Die nächste Generation kommt
Choreografie ist Beruf, Handwerk und Talent. Ein Blick auf Weiterbildungsangebote in der Schweiz
Was soll die John-Cranko-Schule noch tun, um ihre Qualität und ihren Erfolg zu beweisen? Um zu zeigen, was für hervorragende pädagogische Arbeit hier geleistet wird und wie dringend ein immer wieder verschobener Neubau nun ist? Seit Jahren gehören die Schulaufführungen zu den Höhepunkten der Spielzeit in Stuttgart, regelmäßig bekommen fast alle Absolventen sofort einen Job in einer großen oder kleinen Kompanie, was wahrlich nicht jede staatliche Ballettakademie der Republik von sich behaupten kann. Bei den Aufführungen im Opernhaus sind, wie am letzten Sonntag wieder, keine gedrillten Ballettmaschinen zu sehen, sondern ausdrucksvolle, durchaus unterschiedliche Persönlichkeiten, selbständige und offene Künstler, deren Freude an ihrem Beruf in jedem Stück von der Bühne lacht. Früher ging man mit viel gutem Willen in die Schulmatineen und durchlitt so manche Zitterpartie, heute freut man sich auf eine strahlende, spannende Vorstellung mit anspruchsvollen Werken.
Zum ersten Mal zeigte die Schule eine Choreografie von George Balanchine, dessen Neoklassik bekanntlich von seinem amerikanischen Erben-Trust strengstens überwacht wird. Über den Pas de deux aus „Sylvia“ dürfte man in New York beglückt sein – die beiden Japaner Aya Okumura und Arata Miyagawa waren nicht einfach souverän und sicher, sie phrasierten wunderbar musikalisch, hatten schöne Arme und zauberten die technischen Schwierigkeiten mit einer Leichtigkeit auf die Bühne, die selbst erfahrenen älteren Kollegen manchmal fehlt (im Falle von Aya Okumura besser als manche Erste Solistin der Stuttgarter Kompanie). Wegen ihrer Größe dürften sie wohl dennoch Schwierigkeiten haben, einen Job in einer europäischen Kompanie zu finden. Ebenso faszinierend: das viertelstündige Solo „Notations I - IV“ zu Musik von Pierre Boulez, vor 13 Jahren von Uwe Scholz für Vladimir Malakhov choreografiert und schon rein konditionsmäßig nur von einem Toptänzer zu bewältigen. Daniel Camargo, virtuoser und auch noch gut aussehender brasilianischer Star des diesjährigen Abschlussjahrgangs und ab September in der Kompanie engagiert, wirkte nach den explosiven Sprüngen nicht mal sonderlich angestrengt, allerdings fehlt ihm noch das subtile Gefühl für die rhythmischen Kanten der Choreografie.

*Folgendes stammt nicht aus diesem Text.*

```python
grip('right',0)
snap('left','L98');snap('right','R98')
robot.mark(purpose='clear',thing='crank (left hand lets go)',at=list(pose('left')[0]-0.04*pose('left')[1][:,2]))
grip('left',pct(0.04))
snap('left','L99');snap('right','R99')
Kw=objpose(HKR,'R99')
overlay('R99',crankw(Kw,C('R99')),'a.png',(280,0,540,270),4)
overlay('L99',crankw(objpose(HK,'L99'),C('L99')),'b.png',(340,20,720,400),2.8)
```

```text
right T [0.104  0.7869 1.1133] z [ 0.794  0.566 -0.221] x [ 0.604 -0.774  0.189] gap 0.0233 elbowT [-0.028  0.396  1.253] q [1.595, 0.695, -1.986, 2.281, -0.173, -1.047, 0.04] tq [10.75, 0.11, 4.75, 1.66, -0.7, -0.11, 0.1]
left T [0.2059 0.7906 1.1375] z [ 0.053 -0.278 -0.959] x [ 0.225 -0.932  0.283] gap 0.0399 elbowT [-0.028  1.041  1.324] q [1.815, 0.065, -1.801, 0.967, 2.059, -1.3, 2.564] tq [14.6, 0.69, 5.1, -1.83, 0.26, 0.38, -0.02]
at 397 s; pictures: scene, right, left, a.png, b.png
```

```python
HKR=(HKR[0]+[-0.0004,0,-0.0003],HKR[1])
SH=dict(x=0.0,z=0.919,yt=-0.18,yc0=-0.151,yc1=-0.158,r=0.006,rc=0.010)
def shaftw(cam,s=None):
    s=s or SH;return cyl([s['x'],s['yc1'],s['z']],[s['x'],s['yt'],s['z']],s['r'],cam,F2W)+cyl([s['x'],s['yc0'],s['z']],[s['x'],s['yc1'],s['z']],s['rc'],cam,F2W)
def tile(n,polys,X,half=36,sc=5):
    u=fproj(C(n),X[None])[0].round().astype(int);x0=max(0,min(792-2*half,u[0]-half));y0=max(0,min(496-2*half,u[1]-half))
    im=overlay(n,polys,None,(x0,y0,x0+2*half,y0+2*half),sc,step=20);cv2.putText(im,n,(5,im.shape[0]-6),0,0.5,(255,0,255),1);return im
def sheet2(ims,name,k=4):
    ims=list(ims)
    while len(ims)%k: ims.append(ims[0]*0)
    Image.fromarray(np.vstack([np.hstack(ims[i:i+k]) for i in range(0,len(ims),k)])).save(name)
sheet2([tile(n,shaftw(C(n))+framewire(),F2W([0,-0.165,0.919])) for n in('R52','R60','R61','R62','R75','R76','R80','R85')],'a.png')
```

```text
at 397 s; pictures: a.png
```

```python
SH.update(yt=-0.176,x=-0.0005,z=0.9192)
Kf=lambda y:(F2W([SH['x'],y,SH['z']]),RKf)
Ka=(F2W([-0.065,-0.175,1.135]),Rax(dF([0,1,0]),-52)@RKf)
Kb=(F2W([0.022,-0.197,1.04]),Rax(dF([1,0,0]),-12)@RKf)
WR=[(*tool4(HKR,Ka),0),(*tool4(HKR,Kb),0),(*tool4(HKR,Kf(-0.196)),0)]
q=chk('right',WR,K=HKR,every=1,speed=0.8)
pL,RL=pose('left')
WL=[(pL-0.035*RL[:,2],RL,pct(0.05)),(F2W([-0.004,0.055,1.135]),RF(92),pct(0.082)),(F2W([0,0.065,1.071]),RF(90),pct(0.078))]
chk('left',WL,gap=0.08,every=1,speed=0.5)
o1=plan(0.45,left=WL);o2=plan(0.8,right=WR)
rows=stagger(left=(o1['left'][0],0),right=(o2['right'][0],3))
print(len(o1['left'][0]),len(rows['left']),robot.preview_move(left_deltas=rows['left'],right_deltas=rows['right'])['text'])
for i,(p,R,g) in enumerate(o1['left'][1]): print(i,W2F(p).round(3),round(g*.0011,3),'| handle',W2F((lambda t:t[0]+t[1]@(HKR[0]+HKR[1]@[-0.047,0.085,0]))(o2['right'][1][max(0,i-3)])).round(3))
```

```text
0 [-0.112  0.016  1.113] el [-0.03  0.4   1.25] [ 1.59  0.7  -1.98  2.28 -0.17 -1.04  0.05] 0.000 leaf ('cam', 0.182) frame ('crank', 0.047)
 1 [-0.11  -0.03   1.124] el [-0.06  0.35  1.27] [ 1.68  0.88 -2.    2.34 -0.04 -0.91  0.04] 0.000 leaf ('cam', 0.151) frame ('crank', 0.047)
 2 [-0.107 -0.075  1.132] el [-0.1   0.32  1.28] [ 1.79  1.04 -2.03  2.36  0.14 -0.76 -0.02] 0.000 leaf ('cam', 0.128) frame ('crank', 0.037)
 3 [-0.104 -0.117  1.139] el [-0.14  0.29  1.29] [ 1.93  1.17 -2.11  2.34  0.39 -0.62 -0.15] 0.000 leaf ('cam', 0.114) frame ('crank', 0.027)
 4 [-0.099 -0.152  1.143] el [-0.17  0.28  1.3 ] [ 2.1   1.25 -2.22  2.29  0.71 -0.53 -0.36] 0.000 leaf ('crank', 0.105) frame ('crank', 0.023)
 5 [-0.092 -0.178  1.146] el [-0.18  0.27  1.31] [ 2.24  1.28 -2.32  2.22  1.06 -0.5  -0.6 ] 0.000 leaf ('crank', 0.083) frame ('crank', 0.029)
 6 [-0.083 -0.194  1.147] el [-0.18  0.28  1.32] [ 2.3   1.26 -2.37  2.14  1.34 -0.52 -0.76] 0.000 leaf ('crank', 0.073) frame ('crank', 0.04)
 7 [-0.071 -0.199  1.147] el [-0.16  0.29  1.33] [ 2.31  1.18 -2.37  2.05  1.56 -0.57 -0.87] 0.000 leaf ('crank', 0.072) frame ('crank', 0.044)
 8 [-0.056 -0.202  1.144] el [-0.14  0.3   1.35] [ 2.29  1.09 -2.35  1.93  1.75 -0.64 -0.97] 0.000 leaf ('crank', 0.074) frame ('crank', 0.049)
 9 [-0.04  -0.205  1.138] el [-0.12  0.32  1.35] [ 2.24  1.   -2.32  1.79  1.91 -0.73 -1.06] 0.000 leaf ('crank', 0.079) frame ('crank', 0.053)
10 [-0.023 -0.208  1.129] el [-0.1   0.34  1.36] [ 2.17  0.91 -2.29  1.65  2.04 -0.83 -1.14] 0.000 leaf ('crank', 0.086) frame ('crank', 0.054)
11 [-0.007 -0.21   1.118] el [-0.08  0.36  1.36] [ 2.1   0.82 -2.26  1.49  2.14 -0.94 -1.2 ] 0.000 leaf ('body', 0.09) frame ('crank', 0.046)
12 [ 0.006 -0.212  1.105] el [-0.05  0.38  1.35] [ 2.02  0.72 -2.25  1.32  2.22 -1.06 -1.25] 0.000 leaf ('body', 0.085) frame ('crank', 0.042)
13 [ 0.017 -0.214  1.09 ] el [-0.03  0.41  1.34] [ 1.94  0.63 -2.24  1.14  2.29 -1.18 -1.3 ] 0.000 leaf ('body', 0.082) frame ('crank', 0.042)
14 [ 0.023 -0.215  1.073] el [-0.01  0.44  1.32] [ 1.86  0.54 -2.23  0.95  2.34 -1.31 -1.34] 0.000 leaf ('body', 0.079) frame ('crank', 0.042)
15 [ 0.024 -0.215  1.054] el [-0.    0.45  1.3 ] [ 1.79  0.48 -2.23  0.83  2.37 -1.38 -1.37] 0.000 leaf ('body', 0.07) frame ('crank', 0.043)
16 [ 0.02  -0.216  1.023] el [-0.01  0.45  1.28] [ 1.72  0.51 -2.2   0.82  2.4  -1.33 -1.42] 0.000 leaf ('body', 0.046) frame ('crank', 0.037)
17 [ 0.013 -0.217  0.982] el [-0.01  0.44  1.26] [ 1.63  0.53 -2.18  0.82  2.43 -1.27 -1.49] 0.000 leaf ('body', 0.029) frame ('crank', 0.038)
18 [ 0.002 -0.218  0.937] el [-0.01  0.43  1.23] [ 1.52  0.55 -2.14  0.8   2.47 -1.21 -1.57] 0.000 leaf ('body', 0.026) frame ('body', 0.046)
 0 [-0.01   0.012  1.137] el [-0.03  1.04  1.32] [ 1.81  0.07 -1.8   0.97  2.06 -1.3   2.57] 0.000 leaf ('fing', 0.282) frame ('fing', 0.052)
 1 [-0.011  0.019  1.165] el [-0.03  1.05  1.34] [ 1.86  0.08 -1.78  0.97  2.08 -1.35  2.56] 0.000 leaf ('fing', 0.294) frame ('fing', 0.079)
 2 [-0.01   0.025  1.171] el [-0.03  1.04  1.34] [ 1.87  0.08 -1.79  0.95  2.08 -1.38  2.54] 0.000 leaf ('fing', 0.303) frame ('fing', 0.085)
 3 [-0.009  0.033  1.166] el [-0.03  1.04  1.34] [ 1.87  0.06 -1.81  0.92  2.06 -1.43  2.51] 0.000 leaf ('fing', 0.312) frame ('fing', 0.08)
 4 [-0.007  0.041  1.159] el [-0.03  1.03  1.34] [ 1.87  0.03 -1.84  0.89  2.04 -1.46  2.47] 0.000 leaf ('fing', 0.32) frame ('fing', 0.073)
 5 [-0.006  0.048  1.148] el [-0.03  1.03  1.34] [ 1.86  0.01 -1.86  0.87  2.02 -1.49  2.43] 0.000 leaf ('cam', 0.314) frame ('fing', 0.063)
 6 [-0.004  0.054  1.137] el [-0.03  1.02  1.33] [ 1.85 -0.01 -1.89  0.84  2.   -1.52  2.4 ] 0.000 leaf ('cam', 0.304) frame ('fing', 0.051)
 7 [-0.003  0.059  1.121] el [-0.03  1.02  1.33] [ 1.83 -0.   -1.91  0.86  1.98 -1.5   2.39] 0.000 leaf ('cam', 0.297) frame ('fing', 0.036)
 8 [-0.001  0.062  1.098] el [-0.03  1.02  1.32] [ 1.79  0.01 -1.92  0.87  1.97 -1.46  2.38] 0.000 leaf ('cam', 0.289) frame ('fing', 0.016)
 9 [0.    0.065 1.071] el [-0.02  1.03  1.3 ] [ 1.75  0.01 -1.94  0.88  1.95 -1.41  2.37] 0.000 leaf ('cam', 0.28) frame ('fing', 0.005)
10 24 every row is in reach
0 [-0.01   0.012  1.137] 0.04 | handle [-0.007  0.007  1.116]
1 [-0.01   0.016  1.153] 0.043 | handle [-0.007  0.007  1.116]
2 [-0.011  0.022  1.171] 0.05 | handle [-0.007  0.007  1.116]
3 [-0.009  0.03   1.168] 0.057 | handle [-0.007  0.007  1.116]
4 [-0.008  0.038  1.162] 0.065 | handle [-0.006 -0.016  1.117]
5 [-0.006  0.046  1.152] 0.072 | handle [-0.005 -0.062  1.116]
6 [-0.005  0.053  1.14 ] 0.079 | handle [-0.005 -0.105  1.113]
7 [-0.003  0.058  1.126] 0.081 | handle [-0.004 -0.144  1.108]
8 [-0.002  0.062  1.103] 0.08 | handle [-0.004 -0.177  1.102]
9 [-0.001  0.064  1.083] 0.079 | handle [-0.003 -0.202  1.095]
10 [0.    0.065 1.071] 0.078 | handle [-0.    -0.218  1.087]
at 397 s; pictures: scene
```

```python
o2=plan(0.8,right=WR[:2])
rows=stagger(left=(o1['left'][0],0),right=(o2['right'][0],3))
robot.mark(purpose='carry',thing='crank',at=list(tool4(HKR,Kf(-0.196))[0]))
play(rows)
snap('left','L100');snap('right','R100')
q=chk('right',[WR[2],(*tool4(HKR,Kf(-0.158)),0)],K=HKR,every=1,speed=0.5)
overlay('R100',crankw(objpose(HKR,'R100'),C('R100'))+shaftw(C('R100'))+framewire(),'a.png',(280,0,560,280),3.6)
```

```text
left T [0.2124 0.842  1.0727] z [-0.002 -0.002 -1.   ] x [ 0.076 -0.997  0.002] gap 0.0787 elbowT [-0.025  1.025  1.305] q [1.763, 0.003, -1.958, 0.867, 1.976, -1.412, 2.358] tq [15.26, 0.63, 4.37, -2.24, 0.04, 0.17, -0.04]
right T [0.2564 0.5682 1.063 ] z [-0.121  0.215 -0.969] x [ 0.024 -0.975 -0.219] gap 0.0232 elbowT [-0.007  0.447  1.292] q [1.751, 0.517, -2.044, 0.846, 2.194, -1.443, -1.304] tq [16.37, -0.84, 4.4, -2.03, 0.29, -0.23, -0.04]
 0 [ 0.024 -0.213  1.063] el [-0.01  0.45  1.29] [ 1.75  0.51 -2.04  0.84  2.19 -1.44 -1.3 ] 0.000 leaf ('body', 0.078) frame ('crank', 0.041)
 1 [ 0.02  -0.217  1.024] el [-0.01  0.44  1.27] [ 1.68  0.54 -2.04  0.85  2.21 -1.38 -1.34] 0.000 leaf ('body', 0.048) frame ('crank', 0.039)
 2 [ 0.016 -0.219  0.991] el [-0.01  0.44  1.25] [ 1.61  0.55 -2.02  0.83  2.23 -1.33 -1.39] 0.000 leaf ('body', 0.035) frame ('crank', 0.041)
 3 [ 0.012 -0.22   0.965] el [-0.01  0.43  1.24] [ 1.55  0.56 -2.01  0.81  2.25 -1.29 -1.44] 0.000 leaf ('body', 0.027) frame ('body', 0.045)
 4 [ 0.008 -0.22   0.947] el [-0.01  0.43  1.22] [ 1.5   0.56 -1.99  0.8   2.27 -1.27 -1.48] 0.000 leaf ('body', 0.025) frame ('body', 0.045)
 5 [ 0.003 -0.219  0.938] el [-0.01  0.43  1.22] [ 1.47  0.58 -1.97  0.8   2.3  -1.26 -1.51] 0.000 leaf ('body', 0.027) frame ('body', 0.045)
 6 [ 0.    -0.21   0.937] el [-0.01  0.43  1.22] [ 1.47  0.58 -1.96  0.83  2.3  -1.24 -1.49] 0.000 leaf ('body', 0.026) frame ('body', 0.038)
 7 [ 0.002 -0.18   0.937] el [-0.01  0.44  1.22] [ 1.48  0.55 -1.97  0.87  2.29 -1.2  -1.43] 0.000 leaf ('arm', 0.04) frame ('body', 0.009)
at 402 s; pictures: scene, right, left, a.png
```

Frech und sexy standen uns wieder zwölf Mädchen und Jungen der oberen Klassen in Hans van Manens „In and Out“ gegenüber, schwirrten zu Songs von Laurie Anderson und Nina Hagen elegant um ihre drei Telefonzellen herum. Alessandra Spada aus der Akademieklasse hatte für ihre Mitschüler das neoklassische „Paure Nascoste“, also „Versteckte Ängste“ kreiert, auch die choreografische Begabung wird in der Schule gefördert. Neben Camargo gehen noch sechs Tänzer als Eleven zum Stuttgarter Ballett, andere haben Verträge in Dortmund, Magdeburg und bei Het Nationale Ballet in Amsterdam. An den „Etüden“ kann man sich auch nach mehreren Jahren kaum satt sehen; die Pädagogen der Schule müssen sich das 40-minütige Stück zur Musik von Carl Czerny dringend als eigenständige Choreografie patentieren lassen. Was eigentlich nur ganz nüchtern die verschiedenen klassischen Übungen von den Allerkleinsten bis zu den Akademieabsolventen zeigen soll, macht mit der großartigen Steigerung zum Schluss hin derart Spaß, dass die letzten Minuten grundsätzlich im Dauerapplaus untergehen. Ein Besuch der Wiederholungsaufführung am 12. Juli wird dringend ans Herz gelegt, vor allem den politischen Entscheidungsträgern bei Stadt und Land!